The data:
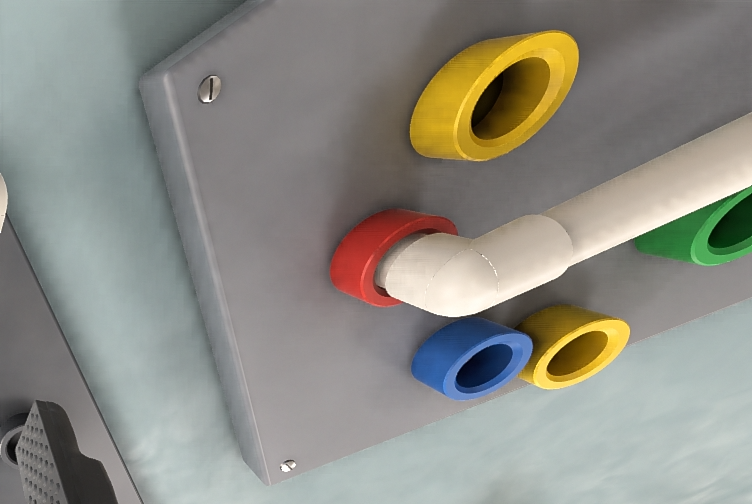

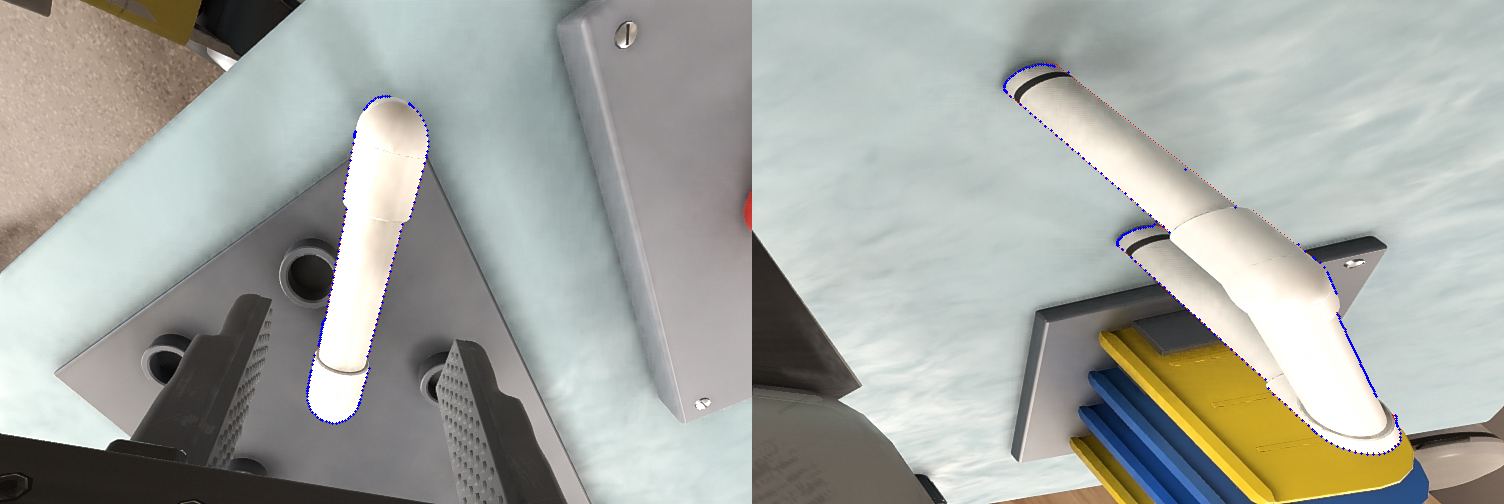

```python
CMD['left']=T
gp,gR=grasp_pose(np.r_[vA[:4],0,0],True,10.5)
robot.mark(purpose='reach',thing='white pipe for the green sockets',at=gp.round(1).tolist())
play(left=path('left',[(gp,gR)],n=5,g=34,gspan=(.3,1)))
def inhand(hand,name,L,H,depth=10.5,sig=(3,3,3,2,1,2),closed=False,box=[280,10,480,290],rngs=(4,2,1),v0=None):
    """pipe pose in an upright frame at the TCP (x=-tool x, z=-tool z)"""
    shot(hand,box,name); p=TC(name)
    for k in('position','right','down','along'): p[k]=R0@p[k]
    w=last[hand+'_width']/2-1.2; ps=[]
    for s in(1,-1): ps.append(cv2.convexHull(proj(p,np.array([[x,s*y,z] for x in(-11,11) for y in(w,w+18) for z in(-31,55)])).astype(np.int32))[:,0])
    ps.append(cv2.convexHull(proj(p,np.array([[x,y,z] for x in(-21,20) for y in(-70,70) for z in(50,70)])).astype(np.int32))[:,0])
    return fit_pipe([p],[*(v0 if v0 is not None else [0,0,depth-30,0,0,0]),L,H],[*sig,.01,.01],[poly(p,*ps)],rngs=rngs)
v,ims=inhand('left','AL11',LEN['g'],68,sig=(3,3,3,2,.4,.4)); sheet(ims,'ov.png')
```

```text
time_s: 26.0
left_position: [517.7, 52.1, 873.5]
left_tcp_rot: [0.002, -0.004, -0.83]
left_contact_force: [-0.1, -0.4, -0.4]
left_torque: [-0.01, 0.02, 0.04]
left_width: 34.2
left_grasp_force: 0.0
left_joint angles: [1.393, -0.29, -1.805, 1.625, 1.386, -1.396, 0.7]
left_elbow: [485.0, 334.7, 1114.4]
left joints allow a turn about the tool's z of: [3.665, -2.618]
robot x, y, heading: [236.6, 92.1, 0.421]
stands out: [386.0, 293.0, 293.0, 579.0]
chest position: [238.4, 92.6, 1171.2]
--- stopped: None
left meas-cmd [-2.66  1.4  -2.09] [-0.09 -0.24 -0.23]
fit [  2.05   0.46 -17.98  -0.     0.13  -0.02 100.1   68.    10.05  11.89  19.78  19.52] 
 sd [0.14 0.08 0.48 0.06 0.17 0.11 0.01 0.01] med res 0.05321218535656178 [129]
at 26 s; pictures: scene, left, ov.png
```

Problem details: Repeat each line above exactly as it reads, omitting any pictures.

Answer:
```python
CMD['left']=T
gp,gR=grasp_pose(np.r_[vA[:4],0,0],True,10.5)
robot.mark(purpose='reach',thing='white pipe for the green sockets',at=gp.round(1).tolist())
play(left=path('left',[(gp,gR)],n=5,g=34,gspan=(.3,1)))
def inhand(hand,name,L,H,depth=10.5,sig=(3,3,3,2,1,2),closed=False,box=[280,10,480,290],rngs=(4,2,1),v0=None):
    """pipe pose in an upright frame at the TCP (x=-tool x, z=-tool z)"""
    shot(hand,box,name); p=TC(name)
    for k in('position','right','down','along'): p[k]=R0@p[k]
    w=last[hand+'_width']/2-1.2; ps=[]
    for s in(1,-1): ps.append(cv2.convexHull(proj(p,np.array([[x,s*y,z] for x in(-11,11) for y in(w,w+18) for z in(-31,55)])).astype(np.int32))[:,0])
    ps.append(cv2.convexHull(proj(p,np.array([[x,y,z] for x in(-21,20) for y in(-70,70) for z in(50,70)])).astype(np.int32))[:,0])
    return fit_pipe([p],[*(v0 if v0 is not None else [0,0,depth-30,0,0,0]),L,H],[*sig,.01,.01],[poly(p,*ps)],rngs=rngs)
v,ims=inhand('left','AL11',LEN['g'],68,sig=(3,3,3,2,.4,.4)); sheet(ims,'ov.png')
```

```text
time_s: 26.0
left_position: [517.7, 52.1, 873.5]
left_tcp_rot: [0.002, -0.004, -0.83]
left_contact_force: [-0.1, -0.4, -0.4]
left_torque: [-0.01, 0.02, 0.04]
left_width: 34.2
left_grasp_force: 0.0
left_joint angles: [1.393, -0.29, -1.805, 1.625, 1.386, -1.396, 0.7]
left_elbow: [485.0, 334.7, 1114.4]
left joints allow a turn about the tool's z of: [3.665, -2.618]
robot x, y, heading: [236.6, 92.1, 0.421]
stands out: [386.0, 293.0, 293.0, 579.0]
chest position: [238.4, 92.6, 1171.2]
--- stopped: None
left meas-cmd [-2.66  1.4  -2.09] [-0.09 -0.24 -0.23]
fit [  2.05   0.46 -17.98  -0.     0.13  -0.02 100.1   68.    10.05  11.89  19.78  19.52] 
 sd [0.14 0.08 0.48 0.06 0.17 0.11 0.01 0.01] med res 0.05321218535656178 [129]
at 26 s; pictures: scene, left, ov.png
```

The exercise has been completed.